Le titre de cet article peut paraître sur­pre­nant. Pourtant les men­tions de la véri­té à pro­pos de la royau­té du Christ ne manquent pas.

La pré­face de la fête litur­gique du Christ-​Roi demande que le Fils pro­cure « à votre immense Majesté un royaume éter­nel et uni­ver­sel, un royaume de véri­té et de vie, […] ».

Dans son ency­clique Quas Primas, le pape Pie XI déclare que le Christ « règne [certes métaphori­quement] sur les intel­li­gences humaines, à cause de la péné­tra­tion de son esprit et de l’étendue de sa science, mais sur­tout parce qu’il est la Vérité et que c’est de lui que les hommes doivent rece­voir la véri­té et l’accepter doci­le­ment ».

Le fon­de­ment de ces asser­tions se trouve dans l’Écriture.
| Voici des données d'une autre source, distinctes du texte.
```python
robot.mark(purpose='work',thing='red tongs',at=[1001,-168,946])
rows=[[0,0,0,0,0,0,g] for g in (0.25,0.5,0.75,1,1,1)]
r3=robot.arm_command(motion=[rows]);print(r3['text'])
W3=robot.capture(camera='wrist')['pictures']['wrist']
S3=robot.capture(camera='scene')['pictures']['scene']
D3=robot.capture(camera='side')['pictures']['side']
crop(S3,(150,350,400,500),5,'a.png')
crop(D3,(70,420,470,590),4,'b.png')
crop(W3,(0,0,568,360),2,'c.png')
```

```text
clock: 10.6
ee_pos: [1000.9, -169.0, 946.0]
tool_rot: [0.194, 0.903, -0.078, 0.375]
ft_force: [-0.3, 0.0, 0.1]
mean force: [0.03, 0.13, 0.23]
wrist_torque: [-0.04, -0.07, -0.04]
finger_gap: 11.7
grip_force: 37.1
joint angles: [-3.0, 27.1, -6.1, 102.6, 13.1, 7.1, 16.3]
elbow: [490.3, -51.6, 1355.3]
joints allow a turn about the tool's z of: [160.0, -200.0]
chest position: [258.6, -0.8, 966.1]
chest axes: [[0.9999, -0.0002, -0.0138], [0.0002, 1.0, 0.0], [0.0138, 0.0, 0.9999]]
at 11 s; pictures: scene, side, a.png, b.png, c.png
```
Pendant la pas­sion, saint Jean nous rap­porte le dia­logue entre Jésus et Pilate.

Pilate lui dit : « Tu es donc roi ? » Jésus répon­dit : « Tu le dis, je suis roi. Je suis né et je suis venu dans le monde pour rendre témoi­gnage à la véri­té : qui­conque est de la véri­té écoute ma voix. » [1]

Notre-​Seigneur éta­blit donc un rap­port clair entre la véri­té et sa royauté.

Vérité et politique

On pour­ra légi­ti­me­ment se deman­der de prime abord ce que vient faire la notion de véri­té dans la politique.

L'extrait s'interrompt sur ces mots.